The Tyranny Of Large Numbers: Their Grip on s. 102 Inquiries

So that I don’t have to explain the claims and the arguments presented by the parties, please read my posts on the Supreme Court’s opinion on Amgen v. Sanofi on May 22, 2023 and the Fed. Cir.’s opinion on February 13, 2021. In Amgen the Supreme Court affirmed the Fed. Cir.’s opinion, ruling that the disclosure of 26 antibodies did not enable the functional claims that encompassed millions of antibodies, because the effort to identify the other members of the genus would amount to undue experimentation.
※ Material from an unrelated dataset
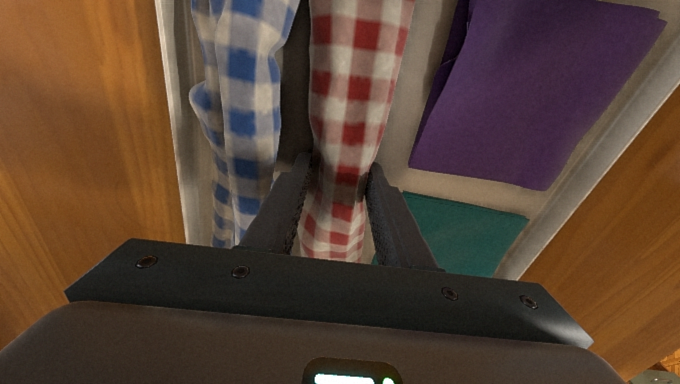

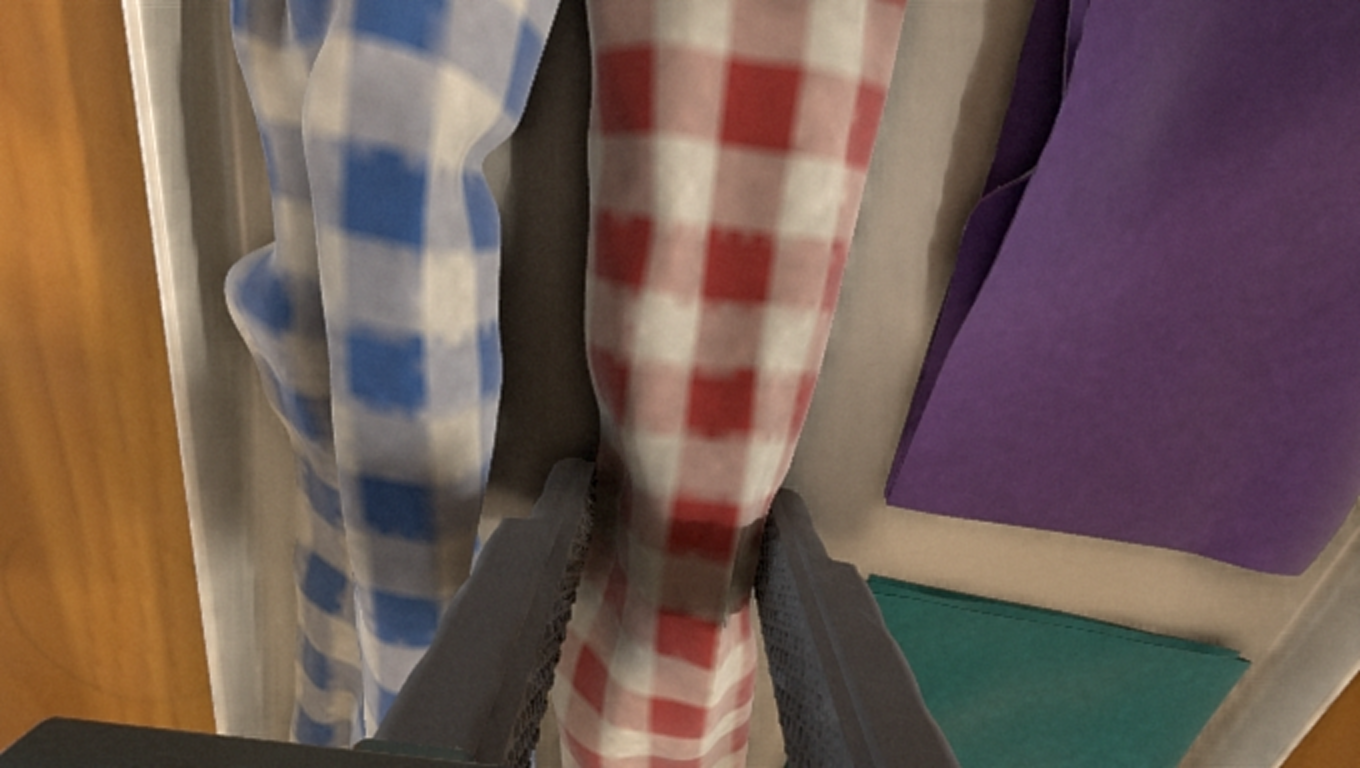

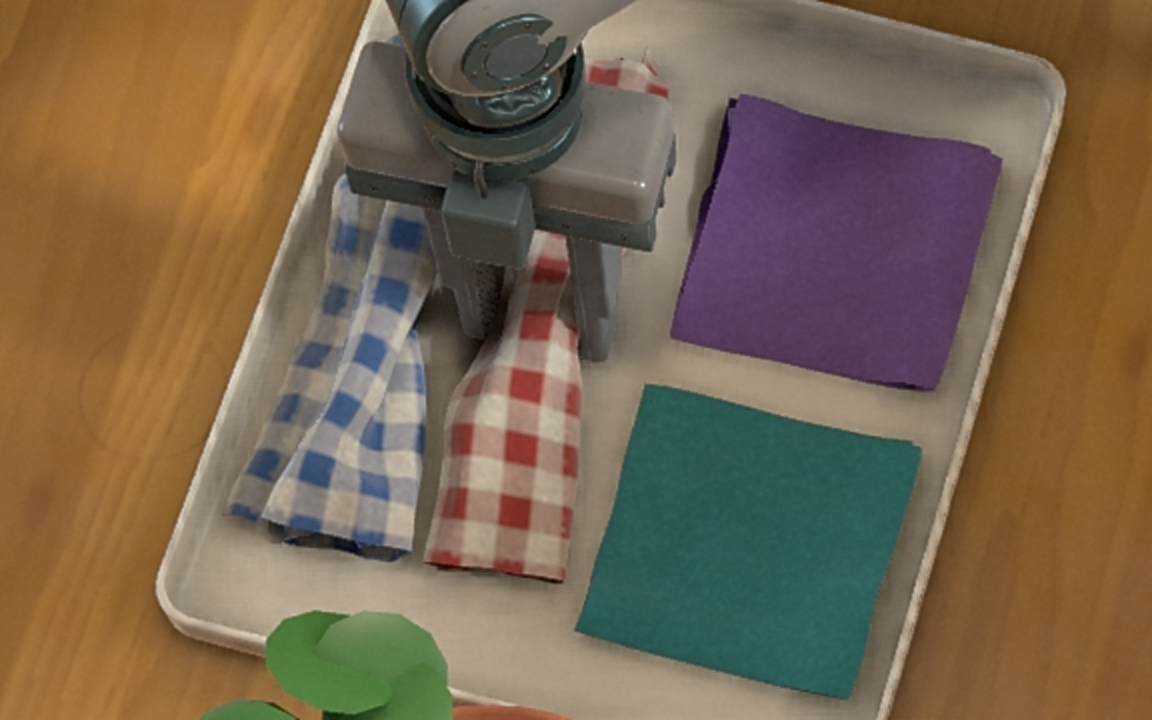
Earlier I wrote that “While Lourie tries to cabin the undue effort holding by writing ‘We do not hold that the effort required to exhaust a genus is dispositive’, he contradicts himself in the same paragraph by concluding that ‘no reasonable jury could conclude under these facts that anything but ‘substantial time and effort’ would be required to reach the full scope of the claimer embodiments.” The Supreme Court quoted the first sentence I quoted but ignored the second and wrote, “Instead the court stressed, the problem it saw was the same problem we see: Amgen offers persons skilled in the art little more than advice to engage in ‘trial and error.’” So Sanofi succeeded in being found not-guilty of infringement of their antibody-based therapeutic simply by waiving the “at least millions of candidates” that would have to be screened for the recited bioactivity, and this effort involves “undue experimentation.”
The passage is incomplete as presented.